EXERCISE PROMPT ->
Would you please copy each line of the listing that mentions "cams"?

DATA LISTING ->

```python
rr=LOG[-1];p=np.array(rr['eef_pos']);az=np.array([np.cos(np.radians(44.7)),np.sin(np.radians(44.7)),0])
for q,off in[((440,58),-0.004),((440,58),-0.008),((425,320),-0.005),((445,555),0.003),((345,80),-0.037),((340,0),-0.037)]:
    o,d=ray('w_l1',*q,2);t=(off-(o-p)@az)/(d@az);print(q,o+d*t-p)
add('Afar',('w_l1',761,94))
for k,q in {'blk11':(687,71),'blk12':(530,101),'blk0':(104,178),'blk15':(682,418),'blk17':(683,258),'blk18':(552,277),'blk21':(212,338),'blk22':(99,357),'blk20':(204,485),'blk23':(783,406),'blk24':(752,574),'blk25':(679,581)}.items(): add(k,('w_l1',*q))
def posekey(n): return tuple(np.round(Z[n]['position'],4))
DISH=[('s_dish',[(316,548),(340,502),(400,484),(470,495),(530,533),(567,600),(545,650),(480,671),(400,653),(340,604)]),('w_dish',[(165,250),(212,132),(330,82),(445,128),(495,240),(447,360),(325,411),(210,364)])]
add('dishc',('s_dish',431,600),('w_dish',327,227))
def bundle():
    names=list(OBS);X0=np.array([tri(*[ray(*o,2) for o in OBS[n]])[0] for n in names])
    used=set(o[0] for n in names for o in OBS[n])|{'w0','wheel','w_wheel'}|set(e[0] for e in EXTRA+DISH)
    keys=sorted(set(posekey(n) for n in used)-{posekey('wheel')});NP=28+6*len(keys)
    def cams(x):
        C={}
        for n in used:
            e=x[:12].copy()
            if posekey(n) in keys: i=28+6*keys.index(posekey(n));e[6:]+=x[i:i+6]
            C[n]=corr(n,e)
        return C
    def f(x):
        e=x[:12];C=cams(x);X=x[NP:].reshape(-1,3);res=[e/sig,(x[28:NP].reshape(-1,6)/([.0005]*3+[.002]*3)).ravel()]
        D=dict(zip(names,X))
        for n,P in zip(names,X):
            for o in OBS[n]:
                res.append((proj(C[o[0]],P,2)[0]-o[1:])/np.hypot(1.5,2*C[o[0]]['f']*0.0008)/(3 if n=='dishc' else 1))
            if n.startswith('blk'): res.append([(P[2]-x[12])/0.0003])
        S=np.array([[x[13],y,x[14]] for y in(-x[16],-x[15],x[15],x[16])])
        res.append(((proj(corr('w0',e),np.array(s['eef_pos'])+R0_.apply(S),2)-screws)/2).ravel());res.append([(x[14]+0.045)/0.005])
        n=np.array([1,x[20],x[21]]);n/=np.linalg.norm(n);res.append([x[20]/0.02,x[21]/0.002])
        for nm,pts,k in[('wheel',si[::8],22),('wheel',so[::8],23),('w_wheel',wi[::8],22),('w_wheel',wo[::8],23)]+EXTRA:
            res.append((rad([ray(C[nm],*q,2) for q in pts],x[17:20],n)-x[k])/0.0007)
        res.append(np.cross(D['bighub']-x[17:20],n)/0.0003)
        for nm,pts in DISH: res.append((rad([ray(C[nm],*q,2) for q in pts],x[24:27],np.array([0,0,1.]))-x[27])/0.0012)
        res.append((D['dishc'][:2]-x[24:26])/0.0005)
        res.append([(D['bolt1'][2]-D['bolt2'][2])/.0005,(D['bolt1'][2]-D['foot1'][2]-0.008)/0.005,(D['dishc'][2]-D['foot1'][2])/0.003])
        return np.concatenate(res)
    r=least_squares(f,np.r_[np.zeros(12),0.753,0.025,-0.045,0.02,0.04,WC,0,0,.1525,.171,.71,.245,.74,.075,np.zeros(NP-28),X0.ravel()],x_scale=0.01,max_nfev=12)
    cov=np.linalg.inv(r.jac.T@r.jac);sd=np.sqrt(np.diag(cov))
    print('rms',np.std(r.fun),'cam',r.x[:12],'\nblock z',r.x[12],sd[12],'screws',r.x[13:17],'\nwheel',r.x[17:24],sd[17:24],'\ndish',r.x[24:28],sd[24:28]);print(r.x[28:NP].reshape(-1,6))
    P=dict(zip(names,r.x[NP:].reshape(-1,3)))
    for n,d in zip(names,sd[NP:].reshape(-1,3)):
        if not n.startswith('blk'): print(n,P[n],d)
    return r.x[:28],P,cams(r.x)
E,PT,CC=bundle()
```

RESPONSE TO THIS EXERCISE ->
    def cams(x):
        e=x[:12];C=cams(x);X=x[NP:].reshape(-1,3);res=[e/sig,(x[28:NP].reshape(-1,6)/([.0005]*3+[.002]*3)).ravel()]
    return r.x[:28],P,cams(r.x)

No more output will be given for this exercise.